The Upper Tribunal's recent decision in Gonzalez, Sheth and Urra v FCA has implications for market abuse compliance efforts of all market participants - in some cases reaching directly into the way that individual traders keep records of their trading strategies.
Three bond traders unsuccessfully challenged the FCA's decision in 2022 to fine and ban them for spoofing in the market for Italian bond futures between 1 June 2016 and 29 July 2016.
It's all about intention
Article 12 MAR (and, relevantly for this case, its UK predecessor) in essence prohibits transactions or orders which give or are likely to give false or misleading signals as to supply or demand, other than for legitimate reasons and in conformity with accepted market practices.
The Upper Tribunal considered that this has an objective element: what impression or signal was likely given? But crucially, it also has a subjective element: was the impression or signal false or misleading? Put another way: did it differ from the trader's actual intention? Specifically, here, did the trader place an order without actually intending to trade?
In the absence of evidence …
In this case the hearing took place over eight years after the relevant conduct. As a result, in practice, there was no contemporaneous evidence of the traders’ intention, and their recollections were limited. The Upper Tribunal therefore made its assessment principally on the basis of data – both what they had (such as trading activity data, RFQs and SMARTS market data) and what they didn’t have (any contemporaneous communications evidencing the rationale for the trading strategies argued by the defendants).
Putting on a trader's hat
Mindful of the burden of proof (on the FCA) and the standard of proof (balance of probabilities – as this wasn’t a criminal case), the Upper Tribunal assessed the relative plausibility of the FCA's explanation (spoofing) and the traders' explanations (here, strategies of anticipatory hedging and/or obtaining information on other market participants' intentions).
Importantly, the Upper Tribunal didn't rule such strategies to be illegitimate in principle, which is unsurprising given both are common market practice. However, siding with the FCA, it concluded that they did not provide plausible explanations for the trading activity in question:
- The "information gathering strategy" explanation was implausible for large orders placed after-hours into a thin market, or for large orders with a short duration.

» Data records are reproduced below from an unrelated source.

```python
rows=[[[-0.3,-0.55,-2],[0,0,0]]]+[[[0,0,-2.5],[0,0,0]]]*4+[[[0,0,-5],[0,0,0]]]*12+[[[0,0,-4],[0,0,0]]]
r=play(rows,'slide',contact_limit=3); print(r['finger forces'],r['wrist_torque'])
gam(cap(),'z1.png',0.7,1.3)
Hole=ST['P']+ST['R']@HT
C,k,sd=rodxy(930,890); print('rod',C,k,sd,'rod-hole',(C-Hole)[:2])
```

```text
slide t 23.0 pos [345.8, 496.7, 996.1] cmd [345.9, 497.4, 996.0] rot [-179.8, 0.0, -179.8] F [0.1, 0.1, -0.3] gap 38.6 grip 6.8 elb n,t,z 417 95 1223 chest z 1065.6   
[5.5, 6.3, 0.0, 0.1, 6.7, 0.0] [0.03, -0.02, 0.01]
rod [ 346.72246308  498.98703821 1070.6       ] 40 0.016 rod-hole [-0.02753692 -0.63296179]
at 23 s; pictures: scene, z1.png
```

- The "anticipatory hedging strategy" explanation was implausible e.g. for large orders placed when, for this desk, the anticipated opposing order flow was unreliable as to time of day, volume and even direction.

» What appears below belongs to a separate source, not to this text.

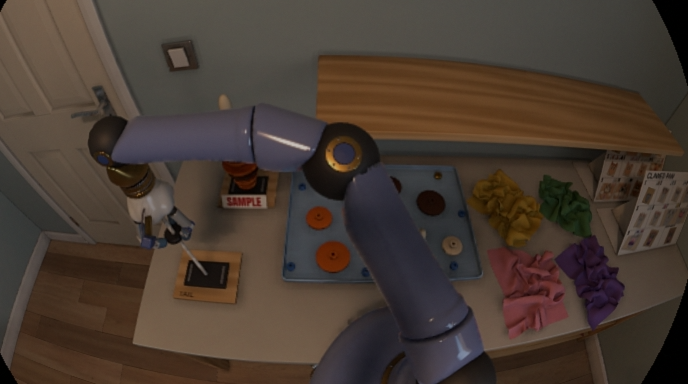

- The explanations were less plausible if their execution involved potential or actual breaches of an applicable desk mandate.
Then, from findings about the traders' relevant industry experience, training and qualifications, the Upper Tribunal concluded not only that their intentions were contrary to the signals given (and therefore there was market abuse) but also that they knew this and therefore were acting dishonesty (upon which their industry bans rested).
Don't get caught short
The decision provides helpful indications of what the Upper Tribunal would have expected to see by way of contemporaneous evidence if the trading activity has been legitimate and in line with the posited strategies:
- Records of discussions with or approval from the Head of the relevant department, Compliance or Risk for the strategies, particularly where this is required by internal policies / procedures.
- Records or monitoring of plans and outcomes of the strategy – to test and evaluate the strategy. If an anticipatory hedge, how successful was it? If information gathering, what if any information was obtained?
Firms might also revisit the coverage and effectiveness of their order and trade monitoring systems so that patterns of activity that on their face may raise regulatory eyebrows can be put to the desk in question for a prompt and documented explanation.
With market abuse enforcement risks often taking years to fully play out - and the questions they raise being highly subjective and fact-specific - the more contemporaneous paper you generate the better off you'll be.
Some penalty concessions
Whilst all three traders are still banned, two had their penalties reduced:
- Urra's penalty was based on his income in a relevant one-year period, and the Upper Tribunal decided it was appropriate only to include income earned in that period (as distinct from income paid or vested) – a welcome clarification on the calculation methodology.
- Sheth's penalty used £100k as a base (his income coming in under this), yet the Upper Tribunal found this to result in disproportionality between the individuals, and unusually, re-based his penalty on the ratio of his income to Lopez's income.